Turizmde asıl önemli kriterin turist sayısı değil, kişi başı gelir olduğunu vurgulayan Selçuk, Türkiye’nin kendini pazarlama konusunda eksikleri olduğunu söyledi: “64 milyon turist geldiği söyleniyor ama ben buna inanmıyorum. Sabah Yunanistan’a gidip akşam dönen günübirlikçi de bu sayıya dahil. Transit yolcular da bu rakamın içinde. Asıl mesele konaklayan turist sayısı ve bıraktığı döviz miktarıdır. Bizim bunu ölçmemiz lazım.”
Selçuk, Türkiye’nin tanıtım ve pazarlama konusunda hâlâ zayıf olduğunu da belirtti: “Mesela Fethiye ve Muğla turizmi büyük oranda İngiltere pazarıyla bağlantılı. Ancak İngiltere’ye yönelik doğru düzgün bir pazarlama stratejimiz yok. En büyük pazarımıza odaklanmamız gerekir.”

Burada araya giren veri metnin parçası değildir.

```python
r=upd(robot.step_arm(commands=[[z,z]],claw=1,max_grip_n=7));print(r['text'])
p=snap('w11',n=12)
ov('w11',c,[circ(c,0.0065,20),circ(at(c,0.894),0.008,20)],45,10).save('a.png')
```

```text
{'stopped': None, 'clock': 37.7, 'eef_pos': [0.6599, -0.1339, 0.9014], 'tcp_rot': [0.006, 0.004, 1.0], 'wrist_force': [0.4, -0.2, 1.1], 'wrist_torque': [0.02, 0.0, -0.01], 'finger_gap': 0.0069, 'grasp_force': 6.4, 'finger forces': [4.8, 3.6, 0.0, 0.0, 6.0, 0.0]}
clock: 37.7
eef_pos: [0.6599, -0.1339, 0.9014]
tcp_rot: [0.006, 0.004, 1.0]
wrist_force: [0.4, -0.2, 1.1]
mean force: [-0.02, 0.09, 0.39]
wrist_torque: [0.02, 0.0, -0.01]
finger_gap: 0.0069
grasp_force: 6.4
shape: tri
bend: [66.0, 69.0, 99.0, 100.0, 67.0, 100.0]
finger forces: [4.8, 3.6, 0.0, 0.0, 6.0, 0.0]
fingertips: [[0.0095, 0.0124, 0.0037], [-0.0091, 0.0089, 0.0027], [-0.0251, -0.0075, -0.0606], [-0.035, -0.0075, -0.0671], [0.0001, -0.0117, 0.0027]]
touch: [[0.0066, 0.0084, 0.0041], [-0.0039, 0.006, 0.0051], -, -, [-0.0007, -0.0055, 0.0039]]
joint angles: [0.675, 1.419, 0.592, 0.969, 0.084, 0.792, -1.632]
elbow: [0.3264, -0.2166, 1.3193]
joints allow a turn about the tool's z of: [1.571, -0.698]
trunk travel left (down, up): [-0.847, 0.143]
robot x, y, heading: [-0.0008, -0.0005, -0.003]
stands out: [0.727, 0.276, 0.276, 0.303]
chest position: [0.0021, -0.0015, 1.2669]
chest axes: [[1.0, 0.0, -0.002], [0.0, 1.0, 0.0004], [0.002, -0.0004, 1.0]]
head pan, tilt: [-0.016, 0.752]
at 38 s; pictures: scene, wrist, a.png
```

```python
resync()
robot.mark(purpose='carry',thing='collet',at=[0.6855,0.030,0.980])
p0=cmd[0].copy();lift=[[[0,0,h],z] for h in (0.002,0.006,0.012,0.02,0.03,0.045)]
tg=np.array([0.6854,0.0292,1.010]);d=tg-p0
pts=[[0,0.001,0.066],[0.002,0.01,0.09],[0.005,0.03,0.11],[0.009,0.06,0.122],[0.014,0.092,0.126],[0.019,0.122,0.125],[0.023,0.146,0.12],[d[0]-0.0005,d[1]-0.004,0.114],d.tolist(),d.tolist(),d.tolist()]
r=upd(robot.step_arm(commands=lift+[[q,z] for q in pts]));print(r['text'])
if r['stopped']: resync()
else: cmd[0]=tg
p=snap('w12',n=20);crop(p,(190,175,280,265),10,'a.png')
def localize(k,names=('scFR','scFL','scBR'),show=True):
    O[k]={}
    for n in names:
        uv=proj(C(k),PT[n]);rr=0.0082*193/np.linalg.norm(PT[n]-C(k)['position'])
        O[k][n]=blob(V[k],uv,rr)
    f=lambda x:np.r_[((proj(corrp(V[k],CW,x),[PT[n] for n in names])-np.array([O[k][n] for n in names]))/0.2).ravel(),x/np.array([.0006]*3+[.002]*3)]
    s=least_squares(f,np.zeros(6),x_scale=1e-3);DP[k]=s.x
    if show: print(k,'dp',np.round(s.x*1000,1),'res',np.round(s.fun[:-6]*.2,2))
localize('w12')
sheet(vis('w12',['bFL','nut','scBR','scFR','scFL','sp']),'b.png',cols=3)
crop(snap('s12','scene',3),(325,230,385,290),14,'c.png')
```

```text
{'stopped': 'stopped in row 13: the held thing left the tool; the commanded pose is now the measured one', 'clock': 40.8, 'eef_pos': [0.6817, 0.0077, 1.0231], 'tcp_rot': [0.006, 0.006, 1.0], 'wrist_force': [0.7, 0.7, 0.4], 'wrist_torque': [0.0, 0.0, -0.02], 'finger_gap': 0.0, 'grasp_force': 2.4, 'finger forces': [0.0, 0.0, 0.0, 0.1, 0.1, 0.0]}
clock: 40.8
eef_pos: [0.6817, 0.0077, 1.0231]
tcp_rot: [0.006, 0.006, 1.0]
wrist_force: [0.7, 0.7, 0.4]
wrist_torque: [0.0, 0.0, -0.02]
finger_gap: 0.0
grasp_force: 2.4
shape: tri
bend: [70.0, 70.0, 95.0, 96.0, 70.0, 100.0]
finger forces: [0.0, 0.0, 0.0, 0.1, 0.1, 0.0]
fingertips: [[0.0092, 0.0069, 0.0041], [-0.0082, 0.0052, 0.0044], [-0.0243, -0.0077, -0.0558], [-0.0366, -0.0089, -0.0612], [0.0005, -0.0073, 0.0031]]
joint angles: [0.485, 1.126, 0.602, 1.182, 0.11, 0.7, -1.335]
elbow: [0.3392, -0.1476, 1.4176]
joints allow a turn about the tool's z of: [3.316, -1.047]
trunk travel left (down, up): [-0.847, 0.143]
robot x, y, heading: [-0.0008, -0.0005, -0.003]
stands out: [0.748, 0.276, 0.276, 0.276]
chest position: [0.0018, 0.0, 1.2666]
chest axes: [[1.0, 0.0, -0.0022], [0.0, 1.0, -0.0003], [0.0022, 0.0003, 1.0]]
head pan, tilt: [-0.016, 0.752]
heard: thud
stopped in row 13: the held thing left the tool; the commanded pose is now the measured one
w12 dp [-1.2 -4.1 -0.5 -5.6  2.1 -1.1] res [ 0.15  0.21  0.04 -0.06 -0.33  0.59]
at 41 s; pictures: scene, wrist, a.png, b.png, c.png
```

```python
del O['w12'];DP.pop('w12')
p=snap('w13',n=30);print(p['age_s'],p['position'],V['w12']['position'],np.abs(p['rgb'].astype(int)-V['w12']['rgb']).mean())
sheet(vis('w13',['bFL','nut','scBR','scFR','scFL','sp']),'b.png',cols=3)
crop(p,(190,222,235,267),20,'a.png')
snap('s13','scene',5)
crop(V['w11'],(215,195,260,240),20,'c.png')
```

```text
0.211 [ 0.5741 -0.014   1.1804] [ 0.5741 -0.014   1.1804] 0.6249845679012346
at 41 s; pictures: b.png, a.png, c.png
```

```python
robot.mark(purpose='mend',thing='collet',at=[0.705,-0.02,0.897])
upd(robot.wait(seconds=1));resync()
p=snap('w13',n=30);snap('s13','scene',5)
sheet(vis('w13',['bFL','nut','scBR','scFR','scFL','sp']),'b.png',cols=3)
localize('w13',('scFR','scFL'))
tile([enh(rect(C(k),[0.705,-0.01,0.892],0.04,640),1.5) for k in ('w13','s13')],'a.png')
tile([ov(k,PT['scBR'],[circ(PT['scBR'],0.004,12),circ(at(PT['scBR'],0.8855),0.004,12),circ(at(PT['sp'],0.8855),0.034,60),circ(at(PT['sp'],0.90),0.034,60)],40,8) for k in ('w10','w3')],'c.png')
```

“Fiyatlar Oturmazsa Rekabet Edemeyiz”
Turizmdeki en büyük sorunlardan birinin maliyetler olduğunu ifade eden Selçuk, özellikle “her şey dahil” sisteminde çalışan tesislerin çok zorlandığını söyledi: “Rakiplerimiz eti 8 euro’ya alırken biz 14-15 euro’ya alıyoruz. Böyle bir ortamda aynı pazarda rekabet etmemiz mümkün değil. Fiyatların düşmesinden önce oturması, stabil hale gelmesi gerekiyor. Maliyetleri düşürmeden fiyatları düşüremezsiniz.”
Selçuk, üretimden başlayarak ekonomik yapının iyileştirilmesi gerektiğini vurguladı: “Ekonomiyi toparladığımız sürece turizmde çok daha iyi yerlere geleceğiz. 2026 biraz daha iyi olacak gibi görünüyor ama yine de temkinli olmakta fayda var.”
“Gerçek Tanıtım Yapamazsak Misafir Geri Dönmez”
Türkiye’nin doğal güzellikleri ve turizm potansiyeline rağmen, eksik veya yanlış tanıtım nedeniyle misafirlerin memnuniyetsizlik yaşadığını da dile getiren Selçuk: “Denizimiz, kumumuz, güneşimiz çok güzel ama bunları doğru anlatamazsak turist geri gelmiyor. Eksik söylediğimizde güven kayboluyor. Turist artık gerçeği istiyor. Ekonomi düzelirse, biz de elimizi güçlendirip dünyaya çok daha güçlü bir şekilde kendimizi tanıtabiliriz,” dedi.